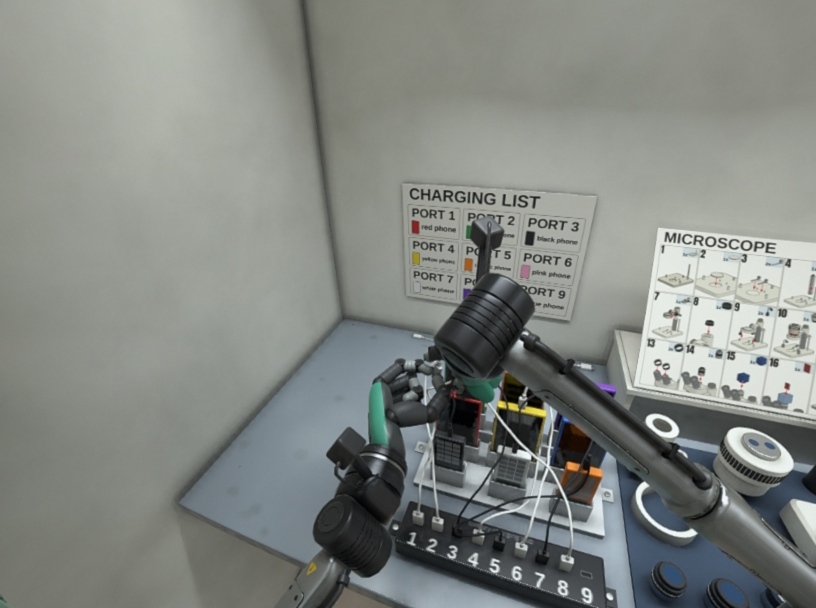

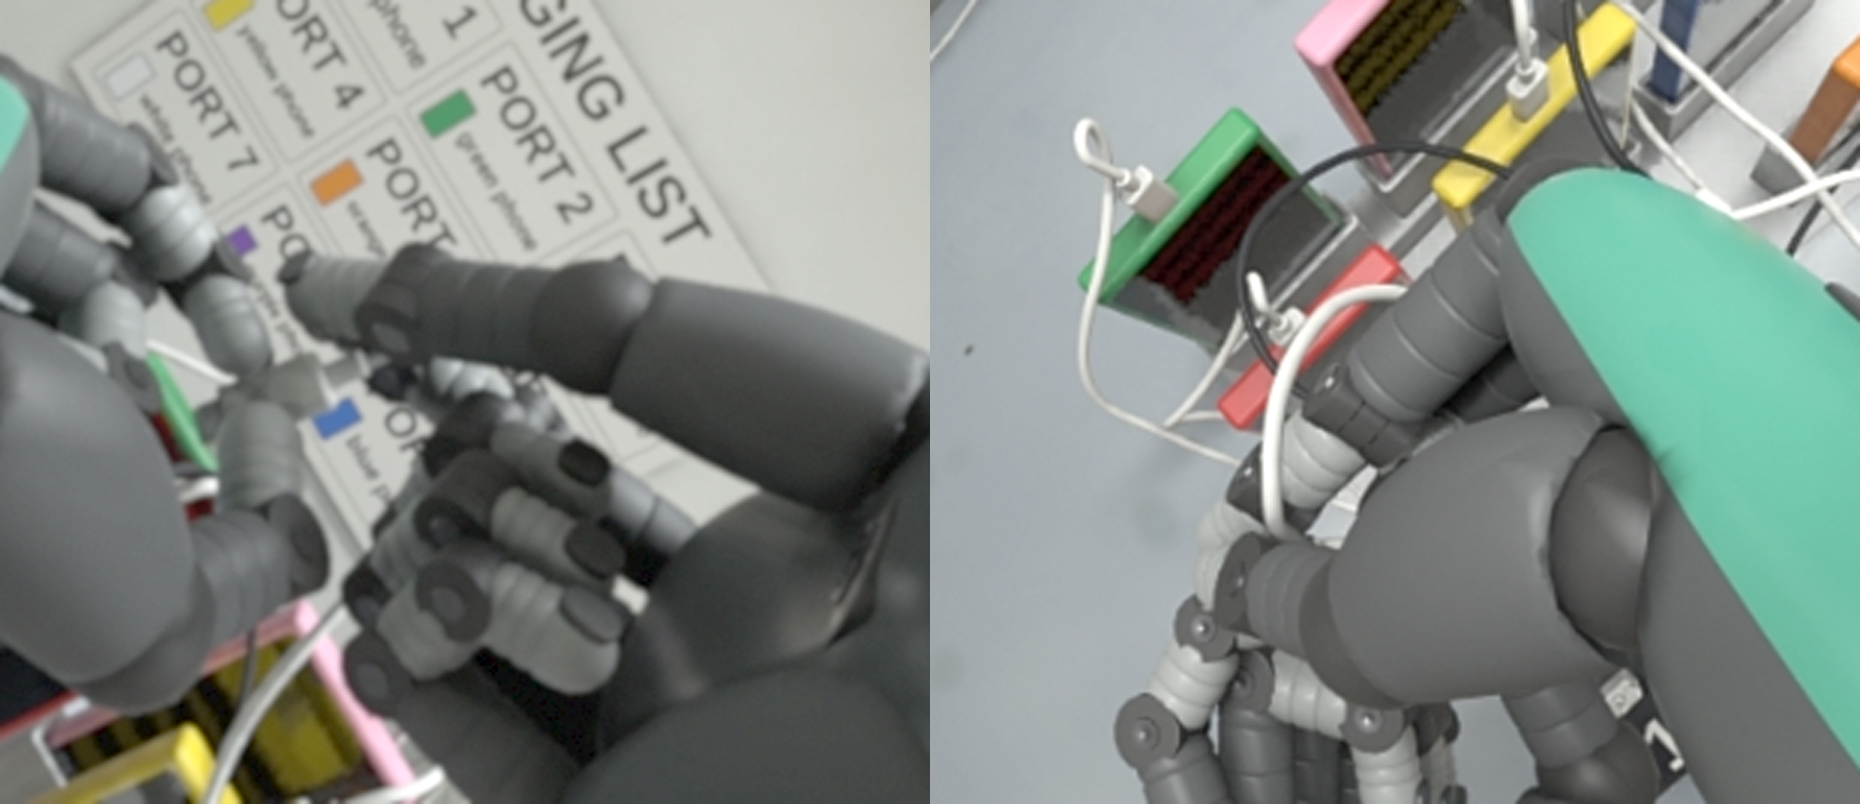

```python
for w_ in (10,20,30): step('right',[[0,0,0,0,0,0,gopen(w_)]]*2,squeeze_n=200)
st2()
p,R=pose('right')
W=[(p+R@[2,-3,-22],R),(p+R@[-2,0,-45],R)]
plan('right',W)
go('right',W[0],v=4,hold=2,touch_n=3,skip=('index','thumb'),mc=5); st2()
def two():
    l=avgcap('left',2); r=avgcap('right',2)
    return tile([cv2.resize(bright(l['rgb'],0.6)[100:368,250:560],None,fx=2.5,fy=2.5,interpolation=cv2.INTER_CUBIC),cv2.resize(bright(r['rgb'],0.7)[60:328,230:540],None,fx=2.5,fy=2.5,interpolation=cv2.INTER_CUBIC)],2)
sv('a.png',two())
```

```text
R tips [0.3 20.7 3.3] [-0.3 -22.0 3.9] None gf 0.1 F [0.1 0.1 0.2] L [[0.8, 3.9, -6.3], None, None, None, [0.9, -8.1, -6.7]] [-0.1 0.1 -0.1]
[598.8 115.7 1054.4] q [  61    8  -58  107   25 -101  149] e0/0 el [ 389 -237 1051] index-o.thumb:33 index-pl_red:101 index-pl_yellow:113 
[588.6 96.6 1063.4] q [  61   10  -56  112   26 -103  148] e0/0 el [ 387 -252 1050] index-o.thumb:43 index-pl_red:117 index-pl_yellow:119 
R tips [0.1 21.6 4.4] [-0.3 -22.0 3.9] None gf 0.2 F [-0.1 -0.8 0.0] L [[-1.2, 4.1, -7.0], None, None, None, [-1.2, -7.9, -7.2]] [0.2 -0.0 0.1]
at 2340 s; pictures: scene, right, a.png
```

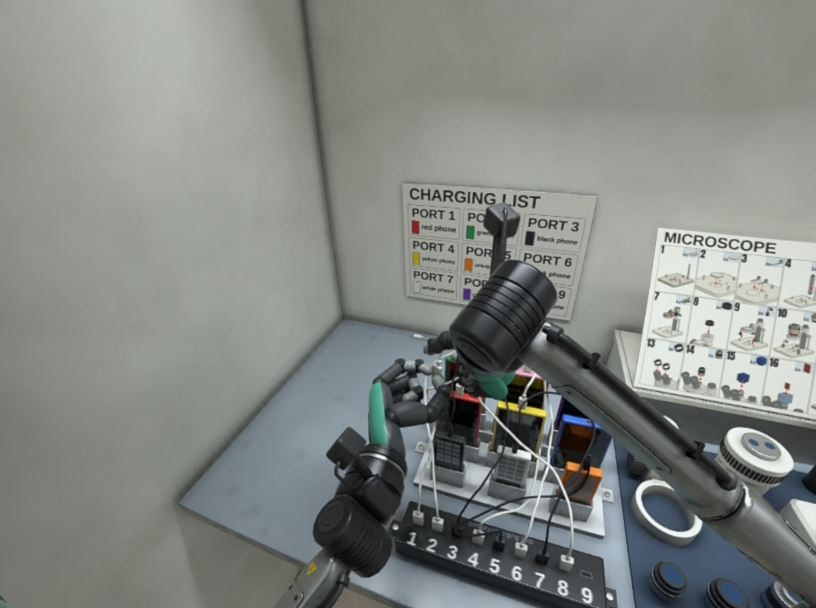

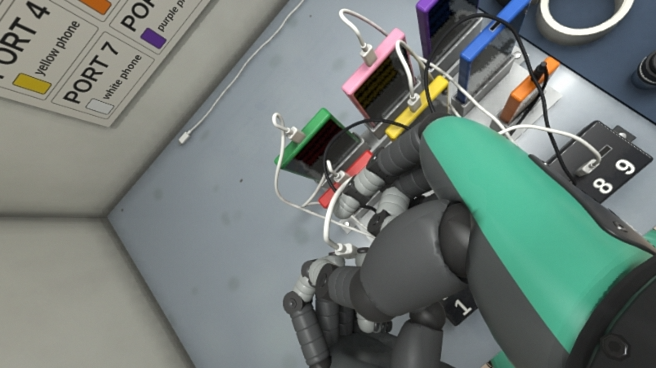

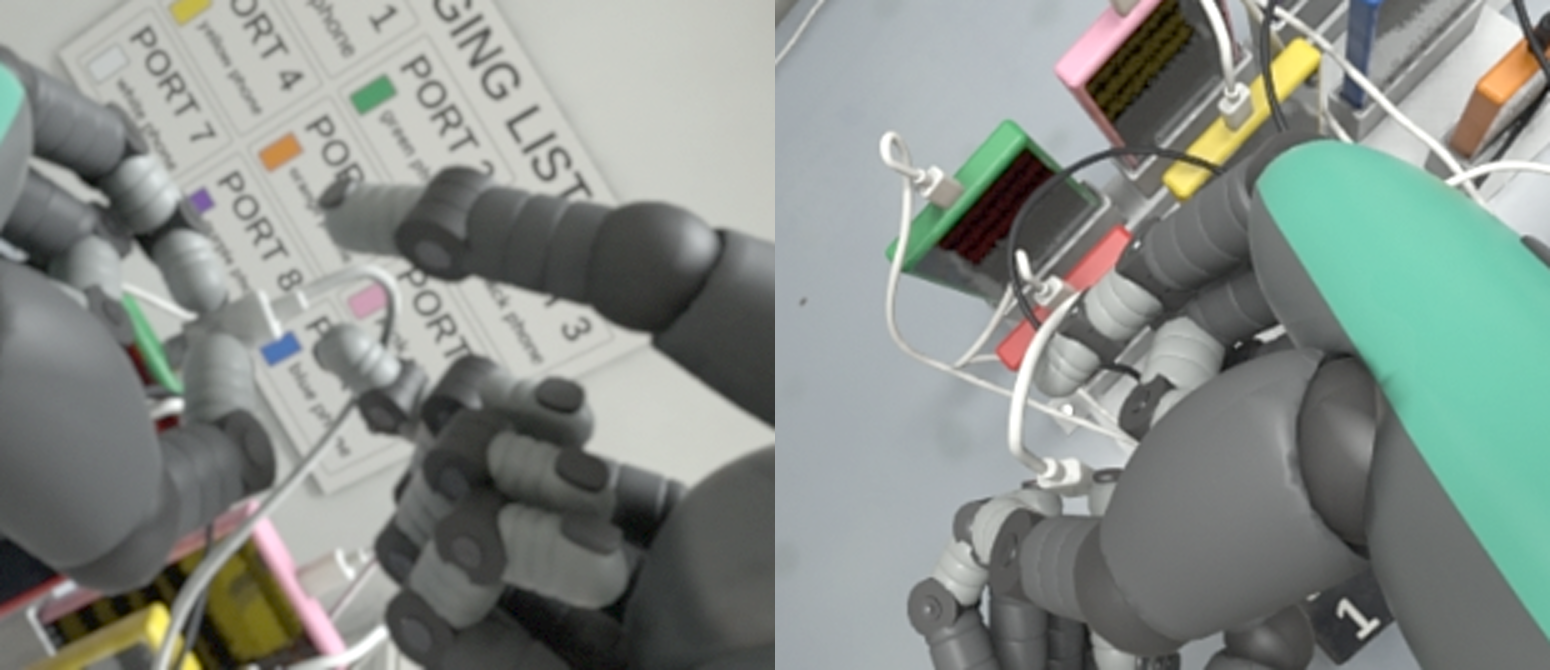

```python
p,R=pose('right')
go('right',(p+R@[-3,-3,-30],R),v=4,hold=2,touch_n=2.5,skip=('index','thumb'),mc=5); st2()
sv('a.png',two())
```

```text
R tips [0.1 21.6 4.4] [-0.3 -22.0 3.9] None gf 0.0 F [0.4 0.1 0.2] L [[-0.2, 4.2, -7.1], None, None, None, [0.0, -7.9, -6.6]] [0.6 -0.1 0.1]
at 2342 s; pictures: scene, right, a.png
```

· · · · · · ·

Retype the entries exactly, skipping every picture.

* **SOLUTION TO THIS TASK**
```python
for w_ in (10,20,30): step('right',[[0,0,0,0,0,0,gopen(w_)]]*2,squeeze_n=200)
st2()
p,R=pose('right')
W=[(p+R@[2,-3,-22],R),(p+R@[-2,0,-45],R)]
plan('right',W)
go('right',W[0],v=4,hold=2,touch_n=3,skip=('index','thumb'),mc=5); st2()
def two():
    l=avgcap('left',2); r=avgcap('right',2)
    return tile([cv2.resize(bright(l['rgb'],0.6)[100:368,250:560],None,fx=2.5,fy=2.5,interpolation=cv2.INTER_CUBIC),cv2.resize(bright(r['rgb'],0.7)[60:328,230:540],None,fx=2.5,fy=2.5,interpolation=cv2.INTER_CUBIC)],2)
sv('a.png',two())
```

```text
R tips [0.3 20.7 3.3] [-0.3 -22.0 3.9] None gf 0.1 F [0.1 0.1 0.2] L [[0.8, 3.9, -6.3], None, None, None, [0.9, -8.1, -6.7]] [-0.1 0.1 -0.1]
[598.8 115.7 1054.4] q [  61    8  -58  107   25 -101  149] e0/0 el [ 389 -237 1051] index-o.thumb:33 index-pl_red:101 index-pl_yellow:113 
[588.6 96.6 1063.4] q [  61   10  -56  112   26 -103  148] e0/0 el [ 387 -252 1050] index-o.thumb:43 index-pl_red:117 index-pl_yellow:119 
R tips [0.1 21.6 4.4] [-0.3 -22.0 3.9] None gf 0.2 F [-0.1 -0.8 0.0] L [[-1.2, 4.1, -7.0], None, None, None, [-1.2, -7.9, -7.2]] [0.2 -0.0 0.1]
at 2340 s; pictures: scene, right, a.png
```




```python
p,R=pose('right')
go('right',(p+R@[-3,-3,-30],R),v=4,hold=2,touch_n=2.5,skip=('index','thumb'),mc=5); st2()
sv('a.png',two())
```

```text
R tips [0.1 21.6 4.4] [-0.3 -22.0 3.9] None gf 0.0 F [0.4 0.1 0.2] L [[-0.2, 4.2, -7.1], None, None, None, [0.0, -7.9, -6.6]] [0.6 -0.1 0.1]
at 2342 s; pictures: scene, right, a.png
```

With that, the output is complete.